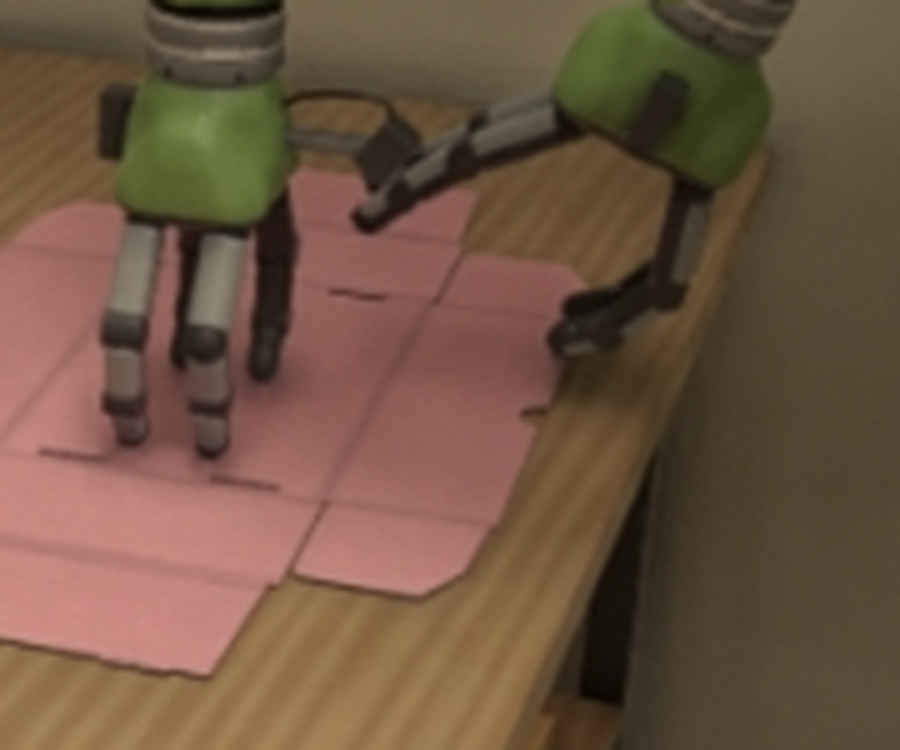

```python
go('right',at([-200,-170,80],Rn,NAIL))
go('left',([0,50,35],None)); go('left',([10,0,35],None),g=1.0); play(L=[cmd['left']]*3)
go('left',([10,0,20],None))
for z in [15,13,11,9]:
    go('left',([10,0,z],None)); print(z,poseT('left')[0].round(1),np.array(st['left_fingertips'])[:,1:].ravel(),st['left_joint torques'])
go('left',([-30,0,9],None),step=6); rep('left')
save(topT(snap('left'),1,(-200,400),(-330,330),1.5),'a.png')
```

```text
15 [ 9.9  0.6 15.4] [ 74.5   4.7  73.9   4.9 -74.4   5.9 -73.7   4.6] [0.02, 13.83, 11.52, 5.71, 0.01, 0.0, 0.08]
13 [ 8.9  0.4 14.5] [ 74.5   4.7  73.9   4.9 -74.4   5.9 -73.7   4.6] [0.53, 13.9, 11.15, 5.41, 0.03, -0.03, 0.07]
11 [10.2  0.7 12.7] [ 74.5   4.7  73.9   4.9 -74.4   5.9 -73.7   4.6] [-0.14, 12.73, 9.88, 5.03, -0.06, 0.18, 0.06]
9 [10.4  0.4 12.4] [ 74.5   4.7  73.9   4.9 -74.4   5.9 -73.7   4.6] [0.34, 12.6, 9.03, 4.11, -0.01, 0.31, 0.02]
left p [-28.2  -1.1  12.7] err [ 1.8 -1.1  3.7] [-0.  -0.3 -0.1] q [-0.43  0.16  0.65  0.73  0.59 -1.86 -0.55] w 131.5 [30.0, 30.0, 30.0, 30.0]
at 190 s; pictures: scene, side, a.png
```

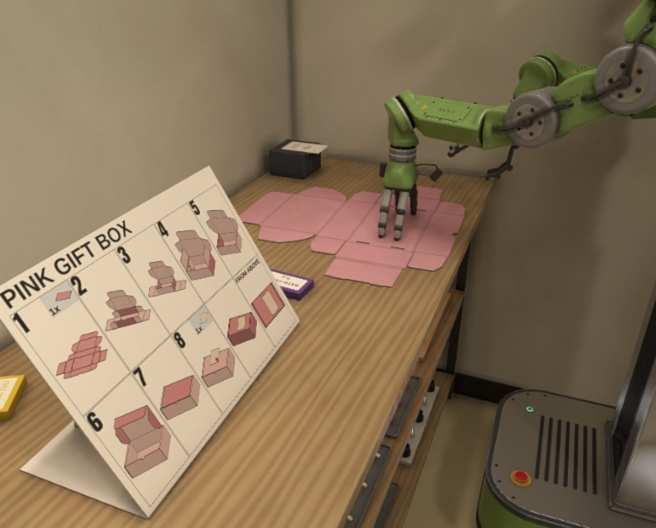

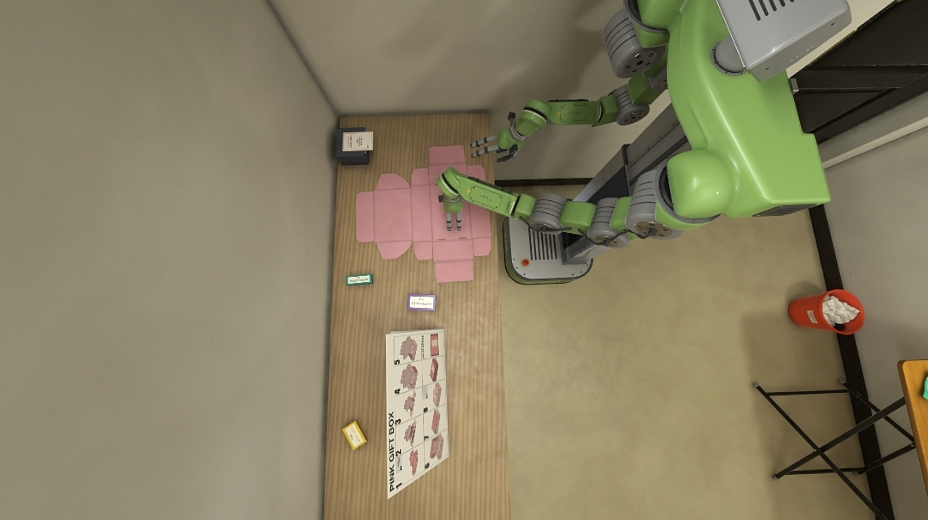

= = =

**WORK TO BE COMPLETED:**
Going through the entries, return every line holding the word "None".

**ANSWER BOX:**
go('left',([0,50,35],None)); go('left',([10,0,35],None),g=1.0); play(L=[cmd['left']]*3)
go('left',([10,0,20],None))
    go('left',([10,0,z],None)); print(z,poseT('left')[0].round(1),np.array(st['left_fingertips'])[:,1:].ravel(),st['left_joint torques'])
go('left',([-30,0,9],None),step=6); rep('left')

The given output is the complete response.